Was the issuing of an arrest warrant for Bassem Youssef meant to be an April Fools’ joke? If so, the joke ended up not being on the political satirist, but on the Egyptian authorities.

Bassem Youssef’s case rests on three points: that he insulted the Egyptian president, insulted Islam, and spread false news that was aimed at disrupting public order. Well: I have a new case to raise against Bassem Youssef, which ought to cancel this other one out. In the meantime, however, I have some ideas about what direction to point that other case in.

Ladies and Gentlemen: J’accuse! Bassem Youssef stands before you, guilty of insulting the status quo. He stands before you as someone who publically and openly couldn’t support voting for the likes of Ahmad Shafiq in the presidential elections, because Bassem wanted the status quo to change and for the situation not to revert to the pre-25 Jan era. Ladies and Gentlemen, I have firm evidence to that effect, and I think you ought to convict him accordingly.

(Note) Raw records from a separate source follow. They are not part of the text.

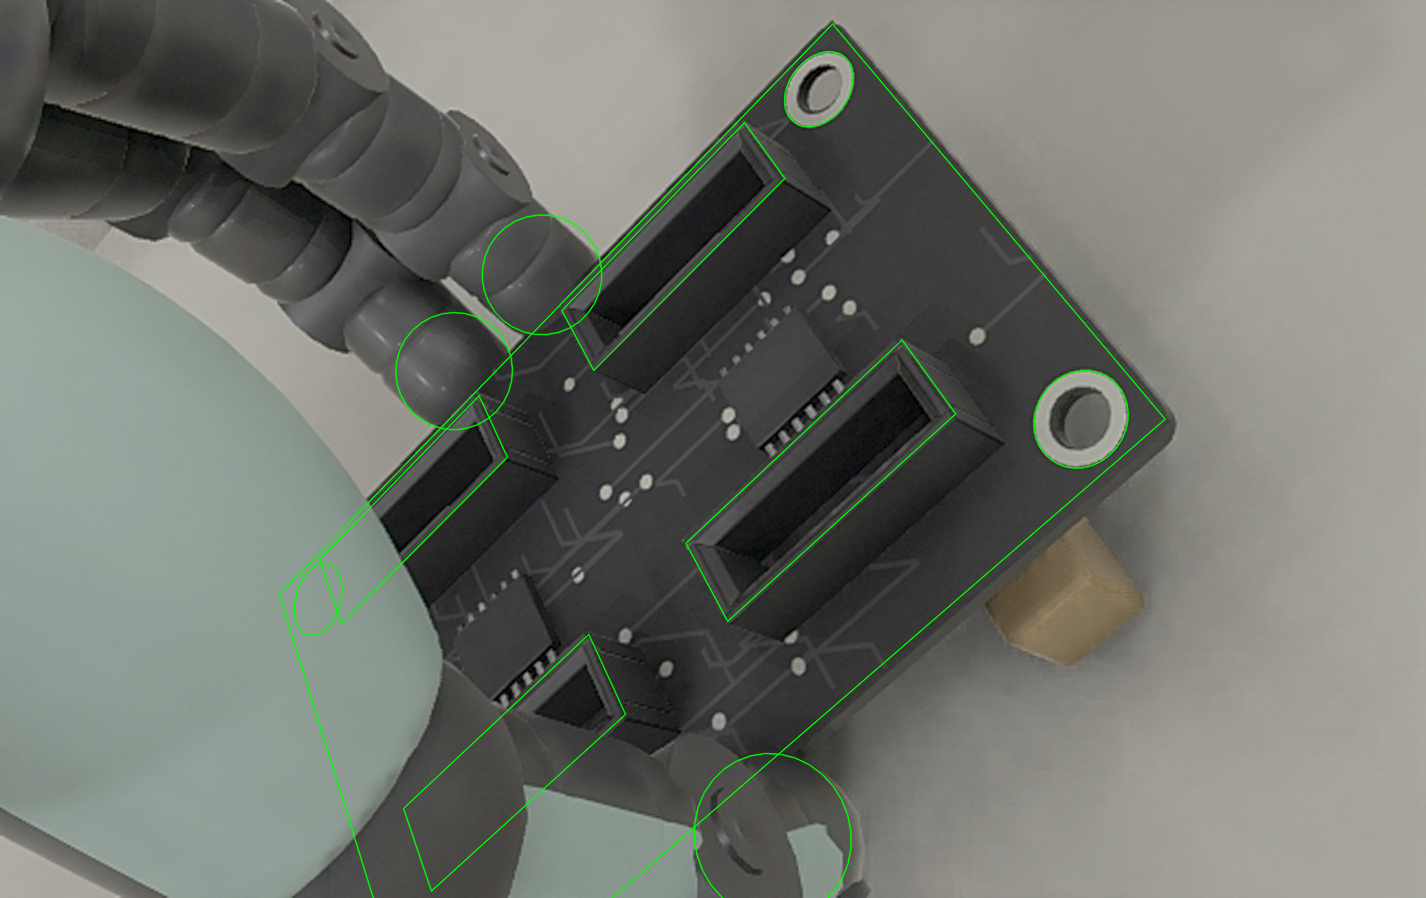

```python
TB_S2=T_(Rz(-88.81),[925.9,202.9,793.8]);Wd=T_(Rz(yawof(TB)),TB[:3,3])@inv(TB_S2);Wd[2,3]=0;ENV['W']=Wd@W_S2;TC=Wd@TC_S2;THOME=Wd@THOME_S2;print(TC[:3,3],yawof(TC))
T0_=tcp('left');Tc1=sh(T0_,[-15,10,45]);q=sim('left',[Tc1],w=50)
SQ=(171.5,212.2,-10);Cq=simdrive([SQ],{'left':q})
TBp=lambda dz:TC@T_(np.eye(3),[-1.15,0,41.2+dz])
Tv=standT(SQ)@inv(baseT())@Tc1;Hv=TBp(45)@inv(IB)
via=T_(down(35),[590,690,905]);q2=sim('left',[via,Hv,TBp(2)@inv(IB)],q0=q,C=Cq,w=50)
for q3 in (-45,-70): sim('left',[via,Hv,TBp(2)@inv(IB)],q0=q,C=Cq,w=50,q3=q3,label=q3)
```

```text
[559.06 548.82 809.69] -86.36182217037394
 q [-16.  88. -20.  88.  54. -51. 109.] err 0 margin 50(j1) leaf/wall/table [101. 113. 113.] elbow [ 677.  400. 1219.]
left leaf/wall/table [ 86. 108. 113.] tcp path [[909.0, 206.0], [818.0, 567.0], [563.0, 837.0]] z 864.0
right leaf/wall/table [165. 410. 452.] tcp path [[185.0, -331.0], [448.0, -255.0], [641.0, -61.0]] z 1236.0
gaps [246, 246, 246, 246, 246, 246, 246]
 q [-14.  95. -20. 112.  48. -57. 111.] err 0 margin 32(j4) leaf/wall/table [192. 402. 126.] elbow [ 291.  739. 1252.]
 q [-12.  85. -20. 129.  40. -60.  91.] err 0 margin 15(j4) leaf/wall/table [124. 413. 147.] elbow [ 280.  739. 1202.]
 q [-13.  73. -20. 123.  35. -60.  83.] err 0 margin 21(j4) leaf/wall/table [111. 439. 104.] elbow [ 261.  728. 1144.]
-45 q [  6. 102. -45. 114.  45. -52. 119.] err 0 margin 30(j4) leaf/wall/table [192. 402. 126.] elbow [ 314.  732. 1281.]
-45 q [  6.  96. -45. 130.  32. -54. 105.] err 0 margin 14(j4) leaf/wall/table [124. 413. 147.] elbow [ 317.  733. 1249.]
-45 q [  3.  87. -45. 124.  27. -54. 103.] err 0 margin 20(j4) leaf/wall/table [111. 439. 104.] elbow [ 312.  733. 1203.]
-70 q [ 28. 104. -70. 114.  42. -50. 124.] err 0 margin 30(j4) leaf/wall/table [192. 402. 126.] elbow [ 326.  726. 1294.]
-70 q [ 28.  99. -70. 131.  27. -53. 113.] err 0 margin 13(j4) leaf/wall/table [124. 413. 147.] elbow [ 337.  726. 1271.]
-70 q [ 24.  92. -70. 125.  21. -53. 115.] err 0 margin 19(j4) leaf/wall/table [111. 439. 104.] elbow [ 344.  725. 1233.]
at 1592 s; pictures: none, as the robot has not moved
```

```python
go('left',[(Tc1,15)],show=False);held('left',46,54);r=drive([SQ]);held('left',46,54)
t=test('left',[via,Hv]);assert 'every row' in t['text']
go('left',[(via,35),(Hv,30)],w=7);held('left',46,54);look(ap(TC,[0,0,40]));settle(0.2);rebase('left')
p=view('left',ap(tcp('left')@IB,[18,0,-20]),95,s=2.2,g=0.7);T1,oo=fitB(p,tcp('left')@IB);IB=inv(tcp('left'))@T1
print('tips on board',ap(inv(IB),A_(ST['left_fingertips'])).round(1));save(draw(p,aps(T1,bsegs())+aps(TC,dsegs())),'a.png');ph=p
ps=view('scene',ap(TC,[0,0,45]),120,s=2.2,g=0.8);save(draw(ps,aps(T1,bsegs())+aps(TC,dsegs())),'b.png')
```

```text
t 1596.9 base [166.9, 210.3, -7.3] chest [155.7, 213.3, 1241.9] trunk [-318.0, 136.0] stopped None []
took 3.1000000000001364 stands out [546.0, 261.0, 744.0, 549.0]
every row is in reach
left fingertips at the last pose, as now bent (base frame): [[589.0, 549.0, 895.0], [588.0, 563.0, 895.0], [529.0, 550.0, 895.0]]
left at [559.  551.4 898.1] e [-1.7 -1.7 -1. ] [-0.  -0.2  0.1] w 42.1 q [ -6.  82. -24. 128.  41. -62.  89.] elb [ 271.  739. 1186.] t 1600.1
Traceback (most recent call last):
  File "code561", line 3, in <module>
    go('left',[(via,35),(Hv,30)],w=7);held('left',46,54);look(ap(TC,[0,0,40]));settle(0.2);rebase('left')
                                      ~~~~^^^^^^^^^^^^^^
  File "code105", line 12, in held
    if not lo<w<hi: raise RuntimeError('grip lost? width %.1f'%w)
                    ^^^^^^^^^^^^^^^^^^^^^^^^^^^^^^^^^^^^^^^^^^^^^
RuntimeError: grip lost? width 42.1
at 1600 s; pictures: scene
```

Ladies and Gentlemen: J’accuse! Bassem Youssef stands before you, guilty of believing in the revolution of the 25 January. His crime in this regard is his stubbornness; he refuses to accept that the revolution was an 18-day event that began on 25 January and ended on 11 February. Despite the hardships and the challenges that the revolution has faced thus far, he insists on upholding its values of freedom and dignity, which he saw first-hand and fought for in the Square of Liberation during those 18 days. Ladies and Gentlemen, I have firm evidence to that effect, and I think you ought to convict him accordingly.

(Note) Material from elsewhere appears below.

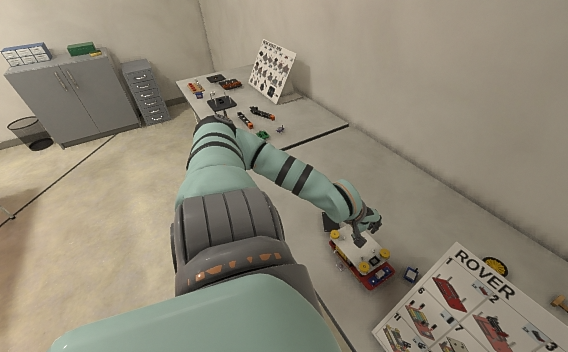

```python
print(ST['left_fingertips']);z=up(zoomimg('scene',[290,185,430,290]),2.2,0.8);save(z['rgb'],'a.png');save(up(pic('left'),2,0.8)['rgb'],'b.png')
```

Ladies and Gentlemen: J’accuse! Bassem Youssef stands before you as being honest, direct and far too generous with his satirical wit, which he utilises against every single political force in the Arab Republic of Egypt. He refuses to aim it simply at the Muslim Brotherhood, or the Salafis, or the army. Nay, he insists on being fair, beyond belief, in aiming it at every member of the opposition, as can be seen on his programs for the last two years. Because, in his mind, this is the point of a free media; to call people in authority and responsibility to account. The more authority they hold, the more responsibility they have, and the more they should be called to account. Ladies and Gentlemen, I have firm evidence to that effect, and I think you ought to convict him accordingly.

Now that we have that out of the way: I have another case to raise. This one relates to the charges aimed at Bassem Youssef: spreading false information to disrupt civil order, insulting Islam, and insulting the presidency.

I call for a case that investigates those who have spread false information to disrupt civil order in this country. This case should ignore those senior members of the Muslim Brotherhood who claimed that more than 60% of the protestors outside the presidential palace during the constitutional strife were Christian, because only a fool could see the direct sectarian tone of such a claim. This case should ignore those senior members of the Muslim Brotherhood that send round press releases to members of the international diplomatic corps in Cairo, insisting without evidence that it was members of the opposition umbrella group (the National Salvation Front) that engaged in clashes in Moqattam. Obviously Bassem Youssef’s show, which only presents facts, albeit in a less than reverent manner, is far more disruptive to public order.

I call for a case that investigates those who have insulted Islam. This case ought to ignore the many radical preachers that use and abuse the name of this great world religion, to promote a narrow ‘identity’ which bears little relation to the ‘religion of mercy’. It ought to ignore those that consider many (most) of those who call themselves Muslims to be disbelievers, on the basis that they do not believe in that narrow, misguided interpretation. None of this is insulting to Islam at all, of course. Obviously Bassem Youssef’s show, which has never insulted religion, but rejects the claim that such radical preachers are, in fact, speaking on behalf of Islam, is far more insulting to this religion.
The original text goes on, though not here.